Marsilio ha risposto ad una domanda del giornalista Rai Alberto Orsini che a fine conferenza stampa ha chiesto al presidente, riferendosi alla Scoccia se “oltre alla uscita dalla maggioranza, adesso è anche parte dell’opposizione”, intendendo di essere stabile alla opposizione oppure ha il ruolo di battitore libero: il governatore ha affermato con una battuta poco elegante che “non è che si può essere un po’ incinta. Se uno sta in maggioranza sta in maggioranza, altrimenti sta all’opposizione”. 

"Innanzitutto mi preme chiarire a Marsilio che essere donna non coincide sempre con l’essere madre e anche se portare in grembo i propri figli è il dono più bello che la natura può fare, le parole del presidente offendono tutte quelle donne che hanno scelto di non essere madri e anche quelle che non hanno potuto diventarlo. Per comprendere la mia scelta politica, tra l'altro espressa in modo chiaro e netto in conferenza stampa, sarebbe bastato guardare all’azione politica e amministrativa della maggioranza dal momento del suo insediamento ad oggi; un'azione totalmente insufficiente ed inadeguata - aggiunge - Così come insufficiente ed inadeguata ci è parsa la legge approvata venerdì scorso in Consiglio che, invece di aiutare la ripresa delle attività abruzzesi, soprattutto quella delle micro e piccole imprese regionali, si è rivelata poco incisiva, priva di una visione generale di rilancio, fonte di squilibrio tra le diverse aree territoriali e priva delle coperture finanziarie necessarie. A dimostrazione di ciò basta vedere la sonora bocciatura espressa da imprese e sindacati regionali. Capisco, pertanto, il nervosismo del presidente che non è nemmeno intervenuto in consiglio e, secondo me, questa legge non l'ha nemmeno letta, così come capisco la consigliera Bocchino che si ritrova a dover ridere di una battuta che offende anche lei pur di ottenere un posto a corte".

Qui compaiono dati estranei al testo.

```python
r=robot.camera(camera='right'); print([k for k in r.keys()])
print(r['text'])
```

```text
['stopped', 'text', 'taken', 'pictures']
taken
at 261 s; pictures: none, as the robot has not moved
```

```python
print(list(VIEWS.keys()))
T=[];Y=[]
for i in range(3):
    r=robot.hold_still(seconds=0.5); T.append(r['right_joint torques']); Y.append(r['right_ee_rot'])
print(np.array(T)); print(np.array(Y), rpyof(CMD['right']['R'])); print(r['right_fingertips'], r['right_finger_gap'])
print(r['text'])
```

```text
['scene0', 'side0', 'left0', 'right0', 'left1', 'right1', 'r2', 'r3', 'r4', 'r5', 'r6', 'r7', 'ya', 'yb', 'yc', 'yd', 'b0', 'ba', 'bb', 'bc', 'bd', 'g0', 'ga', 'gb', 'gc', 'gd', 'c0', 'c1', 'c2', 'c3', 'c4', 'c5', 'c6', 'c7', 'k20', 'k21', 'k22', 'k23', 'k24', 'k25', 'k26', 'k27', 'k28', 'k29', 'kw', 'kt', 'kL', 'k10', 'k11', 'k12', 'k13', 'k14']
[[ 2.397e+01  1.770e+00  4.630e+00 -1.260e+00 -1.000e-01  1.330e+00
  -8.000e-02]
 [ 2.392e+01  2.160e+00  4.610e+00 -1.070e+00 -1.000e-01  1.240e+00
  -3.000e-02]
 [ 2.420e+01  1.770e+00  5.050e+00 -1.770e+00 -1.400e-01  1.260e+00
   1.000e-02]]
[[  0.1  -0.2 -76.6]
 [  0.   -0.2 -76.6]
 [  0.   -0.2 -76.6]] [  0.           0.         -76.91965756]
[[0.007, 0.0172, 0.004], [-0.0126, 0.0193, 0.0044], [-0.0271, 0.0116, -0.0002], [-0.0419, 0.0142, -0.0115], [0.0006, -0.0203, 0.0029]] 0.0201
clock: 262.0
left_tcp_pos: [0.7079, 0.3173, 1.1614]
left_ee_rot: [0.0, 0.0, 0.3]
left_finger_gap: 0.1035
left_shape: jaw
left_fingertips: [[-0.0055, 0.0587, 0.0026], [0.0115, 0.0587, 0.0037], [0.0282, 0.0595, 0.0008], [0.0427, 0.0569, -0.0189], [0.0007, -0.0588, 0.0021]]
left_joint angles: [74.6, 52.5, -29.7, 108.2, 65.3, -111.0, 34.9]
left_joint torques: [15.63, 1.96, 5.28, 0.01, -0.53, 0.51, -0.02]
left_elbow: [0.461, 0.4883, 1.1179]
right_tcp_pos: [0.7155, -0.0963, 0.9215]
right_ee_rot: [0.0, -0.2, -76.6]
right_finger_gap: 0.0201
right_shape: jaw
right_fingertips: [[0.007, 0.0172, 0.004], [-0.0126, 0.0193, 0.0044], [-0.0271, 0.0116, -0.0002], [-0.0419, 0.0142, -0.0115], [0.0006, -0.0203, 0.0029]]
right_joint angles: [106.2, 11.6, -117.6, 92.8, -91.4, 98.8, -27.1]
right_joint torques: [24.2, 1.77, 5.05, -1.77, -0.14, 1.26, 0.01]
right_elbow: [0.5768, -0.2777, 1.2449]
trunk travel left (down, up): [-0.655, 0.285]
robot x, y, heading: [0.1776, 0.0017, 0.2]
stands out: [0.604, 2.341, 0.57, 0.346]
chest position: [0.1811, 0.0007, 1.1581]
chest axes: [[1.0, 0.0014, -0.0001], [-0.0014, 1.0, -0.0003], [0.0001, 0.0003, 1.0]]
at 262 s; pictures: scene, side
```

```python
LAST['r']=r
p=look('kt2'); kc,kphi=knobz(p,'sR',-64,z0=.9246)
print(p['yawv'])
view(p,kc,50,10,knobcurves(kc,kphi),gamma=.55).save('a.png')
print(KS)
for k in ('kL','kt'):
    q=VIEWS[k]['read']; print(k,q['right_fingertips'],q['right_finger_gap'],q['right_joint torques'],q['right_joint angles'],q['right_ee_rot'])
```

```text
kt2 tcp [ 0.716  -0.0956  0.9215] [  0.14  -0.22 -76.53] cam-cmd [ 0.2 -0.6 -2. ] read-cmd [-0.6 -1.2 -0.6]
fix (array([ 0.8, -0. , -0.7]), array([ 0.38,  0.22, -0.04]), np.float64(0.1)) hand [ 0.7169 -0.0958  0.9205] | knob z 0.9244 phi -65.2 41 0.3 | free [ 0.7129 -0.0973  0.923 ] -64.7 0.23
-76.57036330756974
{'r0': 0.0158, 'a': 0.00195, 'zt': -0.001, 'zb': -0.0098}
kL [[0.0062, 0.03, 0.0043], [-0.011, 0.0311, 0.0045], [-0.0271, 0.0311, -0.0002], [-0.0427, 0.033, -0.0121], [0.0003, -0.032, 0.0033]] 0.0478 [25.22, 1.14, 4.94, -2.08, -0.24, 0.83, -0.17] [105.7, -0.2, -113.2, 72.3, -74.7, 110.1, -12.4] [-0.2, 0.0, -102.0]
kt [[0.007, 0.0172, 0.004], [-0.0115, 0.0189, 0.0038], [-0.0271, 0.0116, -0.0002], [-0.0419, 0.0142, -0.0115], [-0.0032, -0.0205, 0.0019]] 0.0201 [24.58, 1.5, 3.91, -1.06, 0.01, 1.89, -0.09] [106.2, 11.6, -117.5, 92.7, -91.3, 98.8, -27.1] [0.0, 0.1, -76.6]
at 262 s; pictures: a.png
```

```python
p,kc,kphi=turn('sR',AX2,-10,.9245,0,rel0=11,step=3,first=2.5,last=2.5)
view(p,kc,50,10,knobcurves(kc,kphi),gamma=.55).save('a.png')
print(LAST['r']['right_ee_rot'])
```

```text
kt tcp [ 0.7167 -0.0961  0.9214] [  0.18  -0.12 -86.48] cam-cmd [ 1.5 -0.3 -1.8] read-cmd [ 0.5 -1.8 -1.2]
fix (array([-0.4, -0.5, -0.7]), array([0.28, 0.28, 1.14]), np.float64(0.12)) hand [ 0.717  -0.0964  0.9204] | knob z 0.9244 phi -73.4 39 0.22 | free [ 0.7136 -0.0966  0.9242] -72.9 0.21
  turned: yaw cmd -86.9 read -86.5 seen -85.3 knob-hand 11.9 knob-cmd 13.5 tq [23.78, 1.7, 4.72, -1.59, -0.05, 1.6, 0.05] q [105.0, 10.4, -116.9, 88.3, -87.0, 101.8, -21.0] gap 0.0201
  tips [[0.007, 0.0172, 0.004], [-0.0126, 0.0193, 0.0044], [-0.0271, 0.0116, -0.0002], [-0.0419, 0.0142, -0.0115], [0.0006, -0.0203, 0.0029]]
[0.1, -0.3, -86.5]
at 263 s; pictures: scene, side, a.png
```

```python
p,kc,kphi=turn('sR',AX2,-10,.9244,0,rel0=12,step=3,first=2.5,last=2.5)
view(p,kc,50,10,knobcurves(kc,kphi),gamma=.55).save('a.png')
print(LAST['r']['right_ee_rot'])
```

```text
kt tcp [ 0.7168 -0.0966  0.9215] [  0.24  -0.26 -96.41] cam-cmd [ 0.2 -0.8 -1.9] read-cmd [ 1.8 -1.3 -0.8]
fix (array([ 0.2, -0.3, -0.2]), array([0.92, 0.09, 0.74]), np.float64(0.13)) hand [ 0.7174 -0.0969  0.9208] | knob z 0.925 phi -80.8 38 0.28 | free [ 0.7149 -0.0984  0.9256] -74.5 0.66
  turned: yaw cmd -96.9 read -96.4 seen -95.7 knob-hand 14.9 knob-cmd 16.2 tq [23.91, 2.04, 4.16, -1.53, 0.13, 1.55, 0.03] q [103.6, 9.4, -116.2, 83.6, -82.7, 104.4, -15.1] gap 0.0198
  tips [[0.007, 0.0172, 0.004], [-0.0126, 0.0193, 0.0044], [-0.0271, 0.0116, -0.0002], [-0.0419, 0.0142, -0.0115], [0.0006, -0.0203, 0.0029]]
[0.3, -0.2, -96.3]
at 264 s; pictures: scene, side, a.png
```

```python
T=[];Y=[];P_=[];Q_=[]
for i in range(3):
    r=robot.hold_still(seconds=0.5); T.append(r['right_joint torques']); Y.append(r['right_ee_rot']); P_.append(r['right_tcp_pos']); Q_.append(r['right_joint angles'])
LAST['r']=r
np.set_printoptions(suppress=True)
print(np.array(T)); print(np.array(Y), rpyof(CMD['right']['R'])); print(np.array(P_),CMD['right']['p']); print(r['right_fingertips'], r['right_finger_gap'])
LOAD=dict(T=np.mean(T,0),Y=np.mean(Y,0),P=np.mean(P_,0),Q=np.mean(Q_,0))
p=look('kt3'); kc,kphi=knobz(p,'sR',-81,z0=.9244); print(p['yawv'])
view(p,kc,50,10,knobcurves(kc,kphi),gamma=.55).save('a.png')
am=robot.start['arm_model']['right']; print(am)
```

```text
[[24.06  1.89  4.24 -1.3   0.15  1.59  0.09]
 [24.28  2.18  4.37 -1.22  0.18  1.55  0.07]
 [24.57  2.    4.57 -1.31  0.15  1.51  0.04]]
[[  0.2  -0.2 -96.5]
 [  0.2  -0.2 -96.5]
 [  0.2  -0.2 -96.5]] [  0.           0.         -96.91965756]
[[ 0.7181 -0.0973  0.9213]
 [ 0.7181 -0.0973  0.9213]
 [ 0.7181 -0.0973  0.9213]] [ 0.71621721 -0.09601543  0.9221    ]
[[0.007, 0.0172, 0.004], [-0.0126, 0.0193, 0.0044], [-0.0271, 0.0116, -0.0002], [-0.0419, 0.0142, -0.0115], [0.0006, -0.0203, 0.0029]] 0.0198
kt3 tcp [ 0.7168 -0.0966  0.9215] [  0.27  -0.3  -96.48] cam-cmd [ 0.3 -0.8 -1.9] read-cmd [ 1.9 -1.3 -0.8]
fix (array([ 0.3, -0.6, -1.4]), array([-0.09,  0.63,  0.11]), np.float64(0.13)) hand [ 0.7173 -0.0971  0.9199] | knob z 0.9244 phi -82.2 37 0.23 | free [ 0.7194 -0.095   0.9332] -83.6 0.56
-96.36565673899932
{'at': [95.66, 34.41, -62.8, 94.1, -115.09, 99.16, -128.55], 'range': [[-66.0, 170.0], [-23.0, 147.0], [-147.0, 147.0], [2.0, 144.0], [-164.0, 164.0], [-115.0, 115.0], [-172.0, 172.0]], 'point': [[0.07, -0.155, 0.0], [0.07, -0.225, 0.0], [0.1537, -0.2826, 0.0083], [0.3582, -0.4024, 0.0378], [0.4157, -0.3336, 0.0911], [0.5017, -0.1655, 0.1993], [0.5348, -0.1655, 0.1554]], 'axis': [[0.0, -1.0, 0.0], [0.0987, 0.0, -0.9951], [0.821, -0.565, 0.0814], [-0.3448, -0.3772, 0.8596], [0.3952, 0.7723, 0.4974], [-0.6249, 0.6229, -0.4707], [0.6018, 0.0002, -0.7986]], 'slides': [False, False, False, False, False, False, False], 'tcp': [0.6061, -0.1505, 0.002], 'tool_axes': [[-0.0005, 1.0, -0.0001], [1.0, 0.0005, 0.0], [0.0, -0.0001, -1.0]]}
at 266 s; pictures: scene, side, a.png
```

Questa mattina le Democratiche abruzzesi in una nota attaccano il governatore ed esprimono solidarietà alla Scoccia: "Non solo quella di Marsilio è stata una uscita sessista, e quindi discriminatoria, ma anche allusiva: tipico di una cultura becera che vede nelle donne esseri inferiori, funzionali a soddisfare i bisogni e le necessità degli uomini (della patria, della specie), non meritevoli comunque di rispetto riguardo la loro persona e i loro ruoli, professionali e politici".

"È evidente quindi come ancora una volta il governatore Marsilio si sia rivelato totalmente inadeguato al ruolo che ricopre, totalmente. Scoprendosi per quello che è: l’interprete di un potere machista e clientelare - aggiungono - Così come inadeguata sembra la risata della consigliera Bocchino, incapace di ogni tipo di solidarietà femminile (visto che le discriminazioni sessuali molto spesso non hanno colore politico e lei per prima siamo certe avrà avuto modo di sperimentarlo da sé) tanto più dal momento che proprio lei è stata prima firmataria di una proposta di legge per il combattere il bullismo e il cyberbullismo, che altro non è che l’uso dei social e della tecnologia spesso proprio contro le donne e le ragazze, sempre più vittime di violenti attacchi di revenge porn e odio in rete".